En algún momento de esta nuestra perenne conversación, amiga lectora, te he soltado yo una perorata acerca del concepto de lujo. Debe ser trauma, o herencia de las correrías que emprendí con mis padres en mi edad más temprana. O quizás el resultado de interactuar con personas que disfrutan de una columna de ingresos superior a la mía en varios órdenes de magnitud y lo han hecho desde antes, desde siempre.
Te diría que no quiero ser elitista, pero corro el riesgo de provocarte la que imagino una sonrisa sardónica.
Lo cierto es que he llegado a creer a pie juntillas que “lujoso” no necesariamente significa “opulento” y ni siquiera “caro”. Me he convencido a mí mismo que para que una experiencia sea “de lujo” precisa más ser “extraordinaria” y “memorable” que otra cosa.
A fin de cuentas, no hay nada más valioso que un buen recuerdo. Un buen recuerdo te provee, mientras puedas atesorarlo, de un lugar adonde tu mente puede ir en peores o mejores instancias, de una historia que compartir para generar conexiones humanas.
En eso pensaba mientras conversaba con nuestro Cicerón de turno en nuestro viaje a Cienfuegos. La dueña de la casa en la que nos quedábamos es uno de esos anfitriones “de acción”, capaces de resolver sobre la marcha los más imprevistos retos. Una agencia de viajes unipersonal, capaz de organizarte una cena íntima a la vez que negociaba tarifas de transporte con proveedores locales.
Tras una de esas misiones, regresó cariacontecida, anunciando que nuestro recorrido pactado había sido cancelado. Con embarazo, deslizó en la conversación el dato de la existencia de un cúmulo de pequeños restaurantes familiares en un caserío fuera de la ciudad, en uno de los rincones de la inmensa bahía.
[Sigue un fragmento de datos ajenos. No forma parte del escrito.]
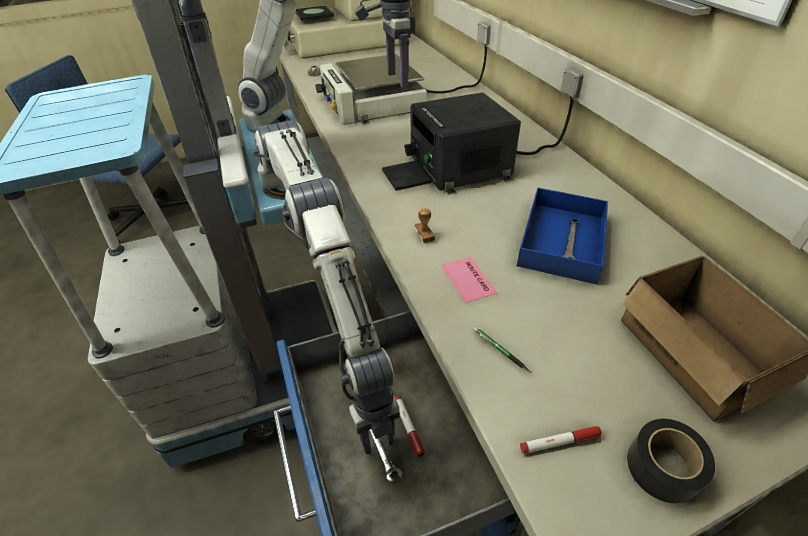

Sus emociones emanaban de lo rústico del lugar, de que este no poseía “glamour” y por tanto, en su visión no era “lujoso”. Me permití discrepar. No quiero ponerme denso, lectora, pero a estas alturas del partido, la autenticidad se antoja precisamente eso, un lujo.
Coordinó con un amigo el transporte al precio que le pareció más asequible dada la oferta.
A la mañana siguiente el amigo nos esperaba junto a un Ford Thundrbird 1958 plateado y en un estado de conservación que lo hacía parecer escapado del más lujurioso y decadente contenido promocional del destino Cuba jamás creado.
La ya proverbial Nave.
Tras una parada de varias horas en playa Rancho Luna, aterrizamos en punta La Milpa. Un puñado de casas y el mar de la bahía de Cienfuegos presidiendo el paisaje. El contacto de nuestra anfitriona cocina desde su casa, y nos colocó una mesita justo a un metro del agua. Si has visto aquel afamado clip de Parts Unknown en el que Obama y Anthony Bourdain comen en un lugarcito en Hanoi, ya has visto nuestra mesita.
Solo un entrante: jaiba en salsa roja, un plato de veinte y más centímetros de diámetro cargado hasta los bordes, acompañado solamente de dos cucharillas de postre, un paquete de galletas artesanales sin abrir y un pote de una salsa picante hecha en el lugar.
Devorable y devorado, dejaré a tu imaginación los adjetivos.
Todo bajó regado abundantemente con cerveza.
Esperamos el principal metidos en el agua cristalina hasta la cintura. Un cardumen de pececitos blancos vino a indagar la procedencia extranjera para ellos de los zapatos de agua de la S, mi cómplice habitual, esposa y jefe. El fondo visible, lodo, roca y arena, me hizo pensar que, si bien estaban acostumbrados a la gente, para estos peces los zapatos eran una novedad intrigante.
La dependienta jovial, coloquial y un pelín desorientada (mayormente por nuestro entusiasmo), trajo un plato inmenso, con dos ruedas de pescado tamaño pista de aterrizaje, una loma de arroz blanco, mariquitas fritas en manteca y ensalada de pepino y aguacate. Todo con ingredientes ostensiblemente locales.
Al llamar yo la atención sobre la falta de un juego de cubiertos, la chica ripostó con un “te falta la otra ración” que calzó con otro inmenso plato de exactamente lo mismo. Yacimos en la arena, con el agua cubriéndonos hasta el pecho, dejando que el peso del pescado se disolviera lentamente en nuestros estómagos. El paisaje era el más delicioso digestivo. No hacía falta nada más y en cualquier caso, no estábamos en capacidad de comerlo.
De regreso a la ciudad y el aire acondicionado, con el sol dibujado en los hombros, la anfitriona nos recibió preguntándonos por la experiencia y la respuesta fue unívoca: de lujo.